Thursday, July 01, 2010

When profit is top priority in medical care, beware!

In Eastern Cape province, South Africa, death comes to the boys through infection leading to gangrene due to circumcisions performed in the traditional manner. According to the Sun newspaper, a South African Health Department spokesman forty boys died in June this year due gangrene, dehydration and pneumonia after traditional initiation rites during which circumcision was performed to mark the boys’ passage to manhood.

According to the report, boys in Eastern Cape province, South Africa, die every year from botched circumcisions by poorly trained, inexperienced traditional surgeons who were doing it mainly for profit. The same knife was used for the circumcision of all the boys and it was not sterilised properly after each circumcision, merely using herbs to clean it.

Of course, every operation carries with it risks of one kind or another. But the risks would be minimal, if the surgeons performing the operations are well-trained if not experienced. Being well-trained and confident are the two most important criteria. After all, we know that every good surgeon had to start without experience except that which is had during practical training. However, if the surgeon is conscientious and well-trained, with the strong desire to help a person overcome his/her ailment as top priority, the surgeon would be performing at his best. Then the patient will be in excellent hands. I would rather choose such a doctor than one who operates as part of his/her daily job, going through each job without learning to improve on his skill or doing it better each time. In every profession this happens and we see people going through their work as just another day’s job. Therein lies the difference between a person who cares and one who does not, the difference between someone who is interested in the work and one who is not, the difference between an individual who looks forward to learning even more than the person who thinks there is nothing more to learn once the person leaves school, college, university or any place of training.

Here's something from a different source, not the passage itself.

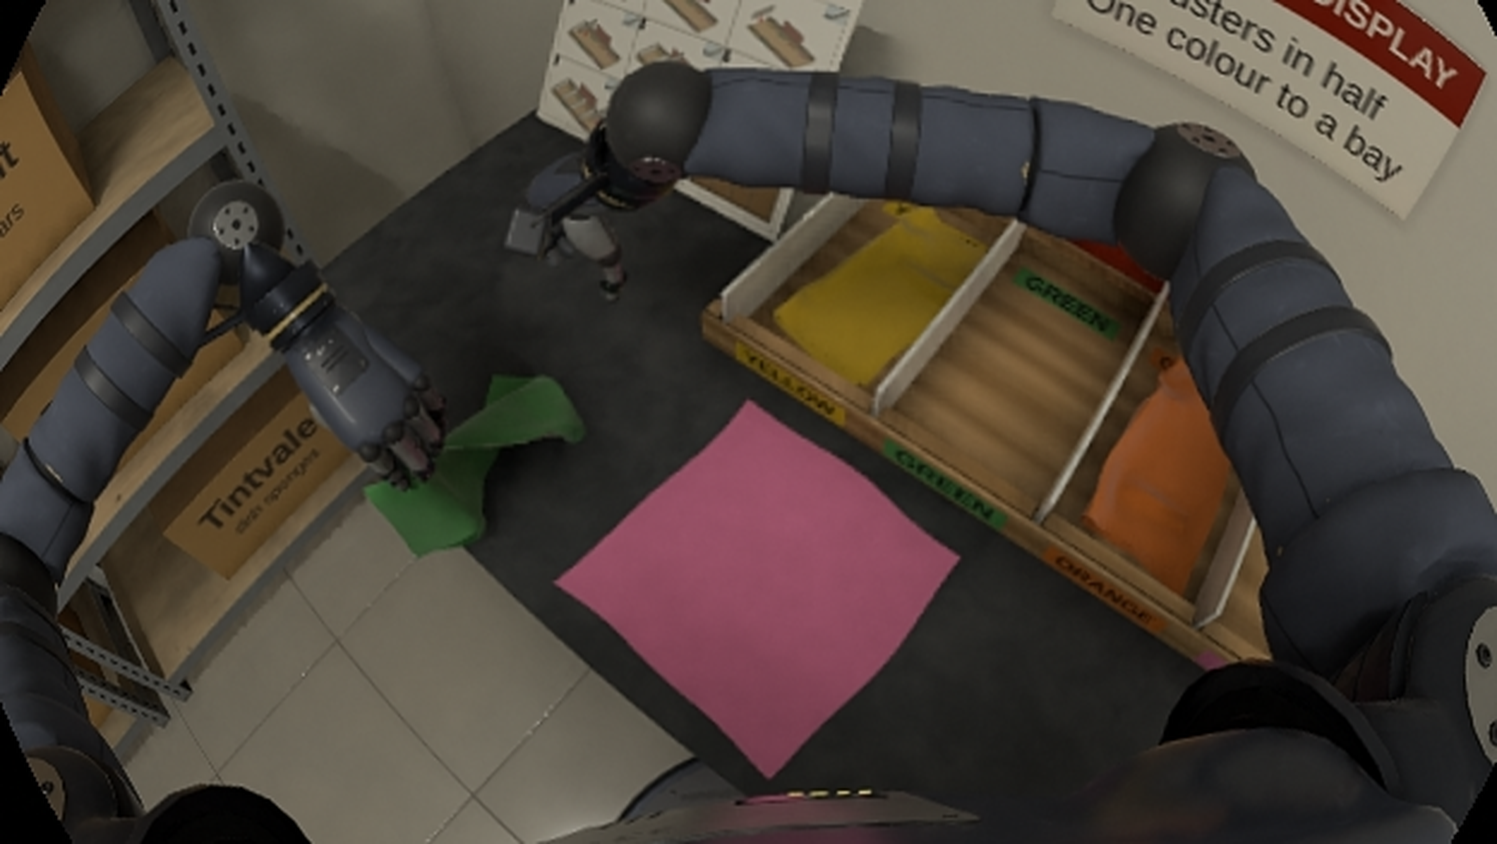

Alright, let’s return to the main topic of medical treatment. We started with a place in South Africa where good hospital facilities and surgeons could perhaps be unavailable to the surgeons concerned. Despite that, those surgeons performed for the sake of profit. Nevertheless, the danger lies not only in poor areas without good hospital facilities. Even where private hospitals exist, the danger of placing profit as a priority in private hospitals is indeed a possibility we have to consider. As the world becomes more and more materialistic and more and more private hospitals are built resulting in greater competition to get sufficient funds to maintain themselves, profit plays an important factor in the survival of the hospitals. When profit is top priority, there must be money from patients. Then, the question is, were all the operations performed really necessary? Was the job carried out so that it helps to finance the hospital? The danger of this happening is always there.

Of course, creating jobs for themselves, whoever they may be, be they mechanics, salesman, teachers or just anybody, is an everyday affair and there is no harm in it if the job is necessary, well-done and satisfactory. When it comes to the expense, there ought to be no complains as life is enhanced. A good, if not excellent surgeon must be appreciated as he performs a very important role in our lives. He must have spent a lot of time, effort and money, not forgetting his mental ability and alertness, to become one. Not just anybody can be a really good surgeon.

However, it is a waste of time, effort and money when the job is unnecessary. And in the medical profession, it is not just those things that are lost, lives are endangered or placed at risk too just as those of the unfortunate boys in South Africa who underwent circumcision performed by surgeons who ought not to have performed the task as it is obvious even to the layman that sterilised equipment and room are essential for the safety of the patients. A surgeon who does not even realise the importance of that and goes on to endanger the lives of his/her patients has no right to call himself/herself a good surgeon.